Can this "strangeness" be a consequence of the Faraday-Maxwell-Heaviside electromagnetism equations? N0QFT
Given that your presentation on the voltage and current distribution vs location on the dipole is contrary to numerous, should I say just about all, sources that explain the subject as "Current is maximum at feedpoint, while voltage is maximum (and opposite sign) at ends", could you please provide the source for your presentation of voltage and current vs. location on the dipole?
Great video, good math too! This is the first time I grasped this, which means that you can teach ANYBODY!!! Thanks for turning on the light bulb for me!
I thought he was about to draw a rainbow there for a bit.
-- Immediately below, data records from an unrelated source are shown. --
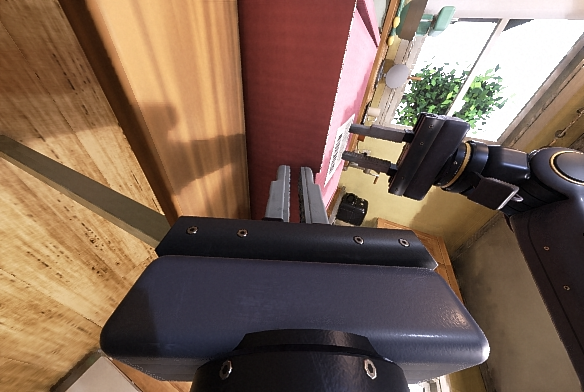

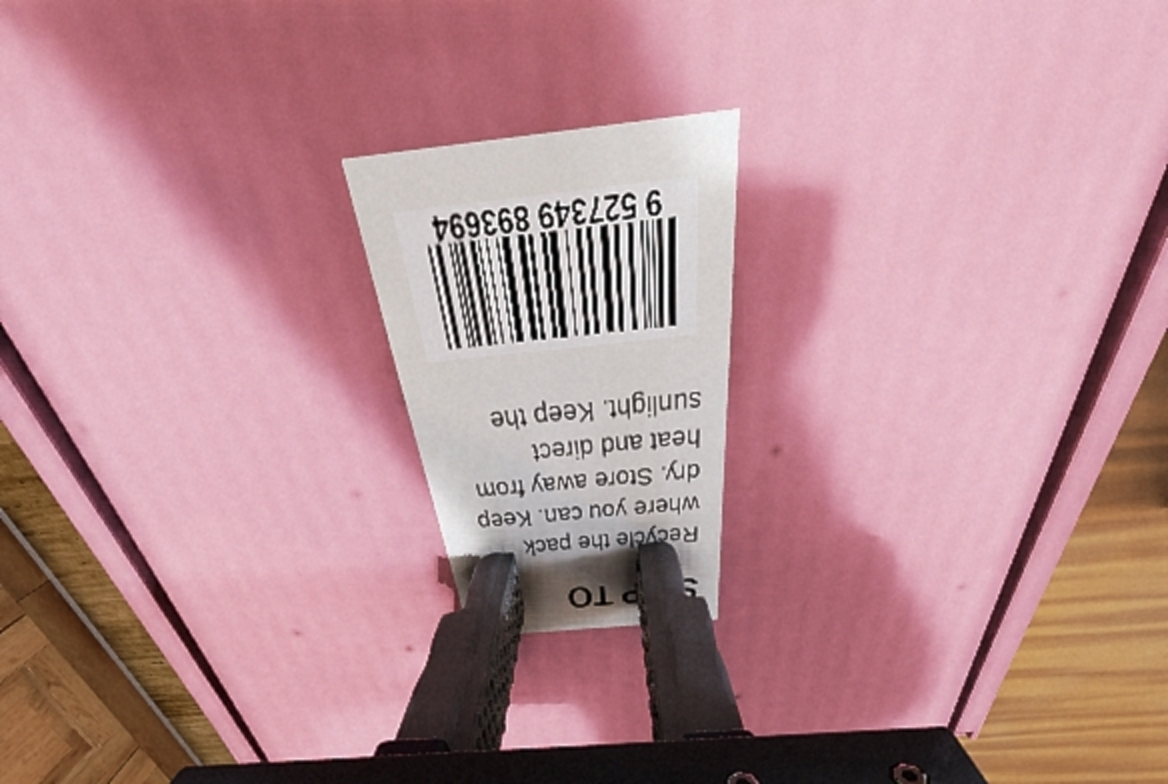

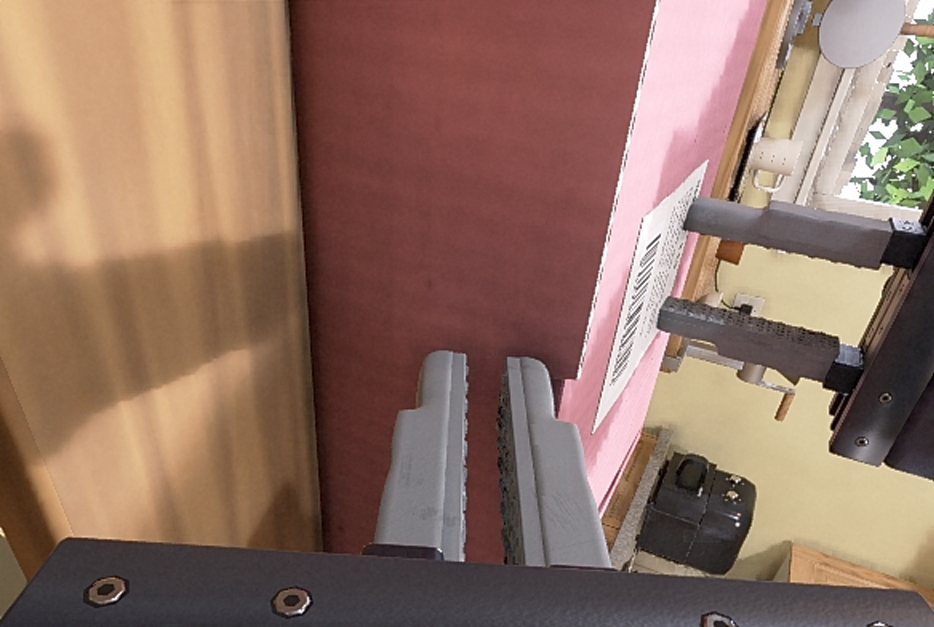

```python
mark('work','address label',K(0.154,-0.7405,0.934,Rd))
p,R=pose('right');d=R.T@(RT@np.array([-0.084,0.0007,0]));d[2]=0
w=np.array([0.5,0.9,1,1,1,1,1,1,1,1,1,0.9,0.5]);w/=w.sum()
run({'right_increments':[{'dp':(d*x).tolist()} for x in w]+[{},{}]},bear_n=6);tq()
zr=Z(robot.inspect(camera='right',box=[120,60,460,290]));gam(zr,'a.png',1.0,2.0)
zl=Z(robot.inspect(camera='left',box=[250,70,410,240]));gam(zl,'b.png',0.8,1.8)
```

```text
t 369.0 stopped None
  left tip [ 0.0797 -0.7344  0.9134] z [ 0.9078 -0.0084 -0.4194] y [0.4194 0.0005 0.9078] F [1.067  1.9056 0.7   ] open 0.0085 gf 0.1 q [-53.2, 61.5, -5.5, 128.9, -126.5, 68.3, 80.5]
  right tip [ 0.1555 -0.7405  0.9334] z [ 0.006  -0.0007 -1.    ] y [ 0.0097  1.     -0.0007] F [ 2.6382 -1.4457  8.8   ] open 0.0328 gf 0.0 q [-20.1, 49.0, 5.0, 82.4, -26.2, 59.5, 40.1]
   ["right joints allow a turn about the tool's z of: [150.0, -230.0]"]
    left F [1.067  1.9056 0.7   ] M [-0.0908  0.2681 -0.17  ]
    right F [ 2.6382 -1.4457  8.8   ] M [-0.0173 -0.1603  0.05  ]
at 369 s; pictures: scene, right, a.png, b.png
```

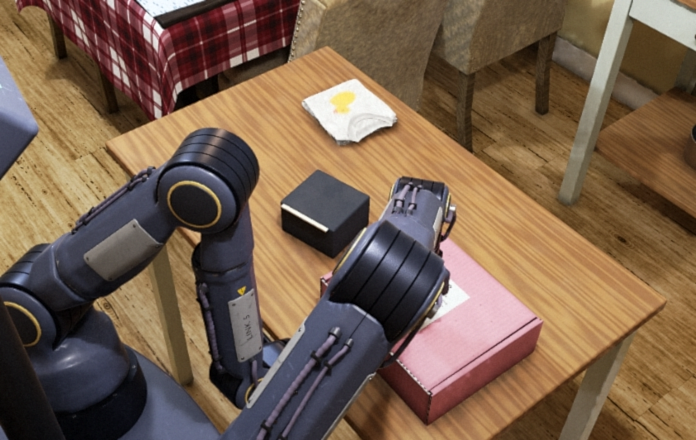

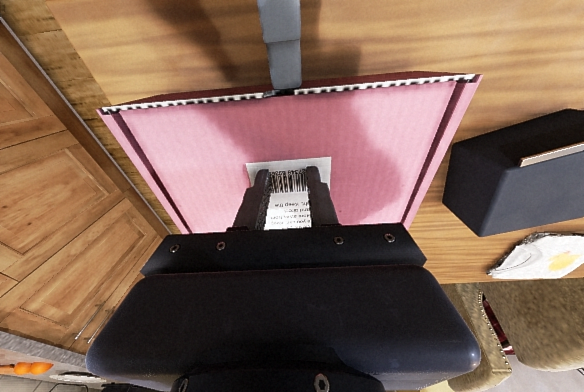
Look, this is about as wrong as pride month. The diagram of the voltage and current distribution on a resonant, centre fed 'half' wave dipole is correct. What's going on?!
Thank you. I have learned a lot in the last couple minutes. I will watch this again tomorrow to replace what I learned over night. I eat up your videos like candy. Thanks again.
Now lets see if you can use the same presentation to explain to folks why full wave dipoles dont work! Youre half wave there!
Wrong explanation.
This graph has nothing to phase and waves. It's voltage and current amplitudes.
So the graph is correct.
Mind blown... Yeah, over my head :) I'm going to have to watch this a few times.